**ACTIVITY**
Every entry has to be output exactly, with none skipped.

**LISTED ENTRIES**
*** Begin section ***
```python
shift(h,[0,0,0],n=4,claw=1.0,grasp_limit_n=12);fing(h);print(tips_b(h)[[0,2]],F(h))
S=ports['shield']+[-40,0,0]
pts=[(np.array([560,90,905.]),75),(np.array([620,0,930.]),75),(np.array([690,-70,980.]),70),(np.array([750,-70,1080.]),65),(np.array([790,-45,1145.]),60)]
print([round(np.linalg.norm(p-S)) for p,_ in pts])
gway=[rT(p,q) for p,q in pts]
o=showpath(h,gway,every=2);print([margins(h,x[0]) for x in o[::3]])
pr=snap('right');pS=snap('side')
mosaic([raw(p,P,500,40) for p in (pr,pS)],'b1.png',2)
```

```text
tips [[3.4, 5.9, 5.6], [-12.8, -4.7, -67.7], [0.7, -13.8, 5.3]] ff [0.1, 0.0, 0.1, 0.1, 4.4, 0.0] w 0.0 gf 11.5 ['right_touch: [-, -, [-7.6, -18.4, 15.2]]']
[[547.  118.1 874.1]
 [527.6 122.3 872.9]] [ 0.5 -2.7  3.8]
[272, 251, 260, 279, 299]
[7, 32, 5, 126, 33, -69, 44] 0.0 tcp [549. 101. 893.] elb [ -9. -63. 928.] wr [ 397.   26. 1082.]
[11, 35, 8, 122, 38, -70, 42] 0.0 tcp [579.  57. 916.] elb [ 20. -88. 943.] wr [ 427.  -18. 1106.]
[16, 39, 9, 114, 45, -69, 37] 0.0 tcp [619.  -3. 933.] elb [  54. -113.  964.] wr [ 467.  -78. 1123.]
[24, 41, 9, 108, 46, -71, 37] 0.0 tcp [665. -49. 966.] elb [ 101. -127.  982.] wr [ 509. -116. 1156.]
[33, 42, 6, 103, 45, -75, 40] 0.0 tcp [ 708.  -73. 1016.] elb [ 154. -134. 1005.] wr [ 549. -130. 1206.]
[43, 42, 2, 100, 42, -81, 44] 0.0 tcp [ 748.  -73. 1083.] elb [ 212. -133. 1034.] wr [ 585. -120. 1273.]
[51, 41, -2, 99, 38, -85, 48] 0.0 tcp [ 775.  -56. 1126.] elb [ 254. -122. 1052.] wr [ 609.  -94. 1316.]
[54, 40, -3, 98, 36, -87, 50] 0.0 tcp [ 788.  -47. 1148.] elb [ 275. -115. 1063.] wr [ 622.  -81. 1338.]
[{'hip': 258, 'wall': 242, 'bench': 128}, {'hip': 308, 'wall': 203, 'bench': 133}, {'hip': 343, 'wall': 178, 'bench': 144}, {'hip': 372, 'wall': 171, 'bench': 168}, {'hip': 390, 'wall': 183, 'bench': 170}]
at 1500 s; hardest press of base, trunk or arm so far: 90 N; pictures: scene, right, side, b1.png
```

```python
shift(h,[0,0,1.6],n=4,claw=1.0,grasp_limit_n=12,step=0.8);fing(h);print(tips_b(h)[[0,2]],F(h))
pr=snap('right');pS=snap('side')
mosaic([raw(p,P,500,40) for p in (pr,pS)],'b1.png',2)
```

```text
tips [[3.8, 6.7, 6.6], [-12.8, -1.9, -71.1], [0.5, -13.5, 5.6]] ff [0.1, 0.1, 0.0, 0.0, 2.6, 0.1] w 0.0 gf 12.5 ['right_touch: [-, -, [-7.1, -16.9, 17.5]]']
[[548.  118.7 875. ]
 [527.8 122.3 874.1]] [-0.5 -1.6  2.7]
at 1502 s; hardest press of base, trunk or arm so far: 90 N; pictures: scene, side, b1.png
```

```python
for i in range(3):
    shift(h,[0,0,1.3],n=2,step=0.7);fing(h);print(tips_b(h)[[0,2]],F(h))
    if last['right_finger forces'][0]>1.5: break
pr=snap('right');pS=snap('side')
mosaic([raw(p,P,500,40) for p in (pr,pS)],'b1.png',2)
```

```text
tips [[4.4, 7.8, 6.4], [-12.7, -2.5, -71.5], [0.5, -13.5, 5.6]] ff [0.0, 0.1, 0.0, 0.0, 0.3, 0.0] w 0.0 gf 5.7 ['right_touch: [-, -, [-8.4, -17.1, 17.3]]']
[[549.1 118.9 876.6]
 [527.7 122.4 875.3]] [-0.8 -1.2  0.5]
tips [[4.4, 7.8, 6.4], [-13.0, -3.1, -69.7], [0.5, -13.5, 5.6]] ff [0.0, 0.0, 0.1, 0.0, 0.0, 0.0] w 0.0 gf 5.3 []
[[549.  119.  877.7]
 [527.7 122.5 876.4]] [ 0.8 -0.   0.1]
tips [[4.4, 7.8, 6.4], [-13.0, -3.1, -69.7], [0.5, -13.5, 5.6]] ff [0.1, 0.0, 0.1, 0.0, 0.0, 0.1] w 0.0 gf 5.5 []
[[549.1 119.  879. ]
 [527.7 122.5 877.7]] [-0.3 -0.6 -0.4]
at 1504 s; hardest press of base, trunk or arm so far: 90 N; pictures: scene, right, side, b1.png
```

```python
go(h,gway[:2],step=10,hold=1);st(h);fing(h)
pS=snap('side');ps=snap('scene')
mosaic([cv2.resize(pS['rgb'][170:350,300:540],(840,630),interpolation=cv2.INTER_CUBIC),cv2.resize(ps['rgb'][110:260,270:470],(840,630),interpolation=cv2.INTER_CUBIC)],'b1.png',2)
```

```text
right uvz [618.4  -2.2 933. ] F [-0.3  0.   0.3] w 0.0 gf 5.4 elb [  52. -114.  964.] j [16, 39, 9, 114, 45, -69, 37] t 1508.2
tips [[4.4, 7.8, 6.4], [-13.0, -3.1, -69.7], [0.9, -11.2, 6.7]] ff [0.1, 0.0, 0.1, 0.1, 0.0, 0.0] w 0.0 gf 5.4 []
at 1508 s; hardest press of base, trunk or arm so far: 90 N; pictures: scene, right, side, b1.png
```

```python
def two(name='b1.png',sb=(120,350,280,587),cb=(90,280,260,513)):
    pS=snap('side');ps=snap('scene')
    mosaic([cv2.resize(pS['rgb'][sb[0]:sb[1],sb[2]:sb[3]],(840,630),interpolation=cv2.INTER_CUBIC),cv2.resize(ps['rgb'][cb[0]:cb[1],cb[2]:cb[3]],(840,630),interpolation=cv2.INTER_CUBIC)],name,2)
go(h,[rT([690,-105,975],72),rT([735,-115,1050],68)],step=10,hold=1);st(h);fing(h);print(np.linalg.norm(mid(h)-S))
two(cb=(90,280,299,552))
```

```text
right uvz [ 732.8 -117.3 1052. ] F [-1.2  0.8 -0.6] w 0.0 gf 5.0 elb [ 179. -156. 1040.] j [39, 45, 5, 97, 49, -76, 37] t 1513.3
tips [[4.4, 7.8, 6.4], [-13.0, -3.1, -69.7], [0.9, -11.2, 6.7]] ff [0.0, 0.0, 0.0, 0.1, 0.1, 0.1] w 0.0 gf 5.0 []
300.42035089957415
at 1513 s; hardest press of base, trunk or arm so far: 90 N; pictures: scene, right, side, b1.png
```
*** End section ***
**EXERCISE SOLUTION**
```python
shift(h,[0,0,0],n=4,claw=1.0,grasp_limit_n=12);fing(h);print(tips_b(h)[[0,2]],F(h))
S=ports['shield']+[-40,0,0]
pts=[(np.array([560,90,905.]),75),(np.array([620,0,930.]),75),(np.array([690,-70,980.]),70),(np.array([750,-70,1080.]),65),(np.array([790,-45,1145.]),60)]
print([round(np.linalg.norm(p-S)) for p,_ in pts])
gway=[rT(p,q) for p,q in pts]
o=showpath(h,gway,every=2);print([margins(h,x[0]) for x in o[::3]])
pr=snap('right');pS=snap('side')
mosaic([raw(p,P,500,40) for p in (pr,pS)],'b1.png',2)
```

```text
tips [[3.4, 5.9, 5.6], [-12.8, -4.7, -67.7], [0.7, -13.8, 5.3]] ff [0.1, 0.0, 0.1, 0.1, 4.4, 0.0] w 0.0 gf 11.5 ['right_touch: [-, -, [-7.6, -18.4, 15.2]]']
[[547.  118.1 874.1]
 [527.6 122.3 872.9]] [ 0.5 -2.7  3.8]
[272, 251, 260, 279, 299]
[7, 32, 5, 126, 33, -69, 44] 0.0 tcp [549. 101. 893.] elb [ -9. -63. 928.] wr [ 397.   26. 1082.]
[11, 35, 8, 122, 38, -70, 42] 0.0 tcp [579.  57. 916.] elb [ 20. -88. 943.] wr [ 427.  -18. 1106.]
[16, 39, 9, 114, 45, -69, 37] 0.0 tcp [619.  -3. 933.] elb [  54. -113.  964.] wr [ 467.  -78. 1123.]
[24, 41, 9, 108, 46, -71, 37] 0.0 tcp [665. -49. 966.] elb [ 101. -127.  982.] wr [ 509. -116. 1156.]
[33, 42, 6, 103, 45, -75, 40] 0.0 tcp [ 708.  -73. 1016.] elb [ 154. -134. 1005.] wr [ 549. -130. 1206.]
[43, 42, 2, 100, 42, -81, 44] 0.0 tcp [ 748.  -73. 1083.] elb [ 212. -133. 1034.] wr [ 585. -120. 1273.]
[51, 41, -2, 99, 38, -85, 48] 0.0 tcp [ 775.  -56. 1126.] elb [ 254. -122. 1052.] wr [ 609.  -94. 1316.]
[54, 40, -3, 98, 36, -87, 50] 0.0 tcp [ 788.  -47. 1148.] elb [ 275. -115. 1063.] wr [ 622.  -81. 1338.]
[{'hip': 258, 'wall': 242, 'bench': 128}, {'hip': 308, 'wall': 203, 'bench': 133}, {'hip': 343, 'wall': 178, 'bench': 144}, {'hip': 372, 'wall': 171, 'bench': 168}, {'hip': 390, 'wall': 183, 'bench': 170}]
at 1500 s; hardest press of base, trunk or arm so far: 90 N; pictures: scene, right, side, b1.png
```

```python
shift(h,[0,0,1.6],n=4,claw=1.0,grasp_limit_n=12,step=0.8);fing(h);print(tips_b(h)[[0,2]],F(h))
pr=snap('right');pS=snap('side')
mosaic([raw(p,P,500,40) for p in (pr,pS)],'b1.png',2)
```

```text
tips [[3.8, 6.7, 6.6], [-12.8, -1.9, -71.1], [0.5, -13.5, 5.6]] ff [0.1, 0.1, 0.0, 0.0, 2.6, 0.1] w 0.0 gf 12.5 ['right_touch: [-, -, [-7.1, -16.9, 17.5]]']
[[548.  118.7 875. ]
 [527.8 122.3 874.1]] [-0.5 -1.6  2.7]
at 1502 s; hardest press of base, trunk or arm so far: 90 N; pictures: scene, side, b1.png
```

```python
for i in range(3):
    shift(h,[0,0,1.3],n=2,step=0.7);fing(h);print(tips_b(h)[[0,2]],F(h))
    if last['right_finger forces'][0]>1.5: break
pr=snap('right');pS=snap('side')
mosaic([raw(p,P,500,40) for p in (pr,pS)],'b1.png',2)
```

```text
tips [[4.4, 7.8, 6.4], [-12.7, -2.5, -71.5], [0.5, -13.5, 5.6]] ff [0.0, 0.1, 0.0, 0.0, 0.3, 0.0] w 0.0 gf 5.7 ['right_touch: [-, -, [-8.4, -17.1, 17.3]]']
[[549.1 118.9 876.6]
 [527.7 122.4 875.3]] [-0.8 -1.2  0.5]
tips [[4.4, 7.8, 6.4], [-13.0, -3.1, -69.7], [0.5, -13.5, 5.6]] ff [0.0, 0.0, 0.1, 0.0, 0.0, 0.0] w 0.0 gf 5.3 []
[[549.  119.  877.7]
 [527.7 122.5 876.4]] [ 0.8 -0.   0.1]
tips [[4.4, 7.8, 6.4], [-13.0, -3.1, -69.7], [0.5, -13.5, 5.6]] ff [0.1, 0.0, 0.1, 0.0, 0.0, 0.1] w 0.0 gf 5.5 []
[[549.1 119.  879. ]
 [527.7 122.5 877.7]] [-0.3 -0.6 -0.4]
at 1504 s; hardest press of base, trunk or arm so far: 90 N; pictures: scene, right, side, b1.png
```

```python
go(h,gway[:2],step=10,hold=1);st(h);fing(h)
pS=snap('side');ps=snap('scene')
mosaic([cv2.resize(pS['rgb'][170:350,300:540],(840,630),interpolation=cv2.INTER_CUBIC),cv2.resize(ps['rgb'][110:260,270:470],(840,630),interpolation=cv2.INTER_CUBIC)],'b1.png',2)
```

```text
right uvz [618.4  -2.2 933. ] F [-0.3  0.   0.3] w 0.0 gf 5.4 elb [  52. -114.  964.] j [16, 39, 9, 114, 45, -69, 37] t 1508.2
tips [[4.4, 7.8, 6.4], [-13.0, -3.1, -69.7], [0.9, -11.2, 6.7]] ff [0.1, 0.0, 0.1, 0.1, 0.0, 0.0] w 0.0 gf 5.4 []
at 1508 s; hardest press of base, trunk or arm so far: 90 N; pictures: scene, right, side, b1.png
```

```python
def two(name='b1.png',sb=(120,350,280,587),cb=(90,280,260,513)):
    pS=snap('side');ps=snap('scene')
    mosaic([cv2.resize(pS['rgb'][sb[0]:sb[1],sb[2]:sb[3]],(840,630),interpolation=cv2.INTER_CUBIC),cv2.resize(ps['rgb'][cb[0]:cb[1],cb[2]:cb[3]],(840,630),interpolation=cv2.INTER_CUBIC)],name,2)
go(h,[rT([690,-105,975],72),rT([735,-115,1050],68)],step=10,hold=1);st(h);fing(h);print(np.linalg.norm(mid(h)-S))
two(cb=(90,280,299,552))
```

```text
right uvz [ 732.8 -117.3 1052. ] F [-1.2  0.8 -0.6] w 0.0 gf 5.0 elb [ 179. -156. 1040.] j [39, 45, 5, 97, 49, -76, 37] t 1513.3
tips [[4.4, 7.8, 6.4], [-13.0, -3.1, -69.7], [0.9, -11.2, 6.7]] ff [0.0, 0.0, 0.0, 0.1, 0.1, 0.1] w 0.0 gf 5.0 []
300.42035089957415
at 1513 s; hardest press of base, trunk or arm so far: 90 N; pictures: scene, right, side, b1.png
```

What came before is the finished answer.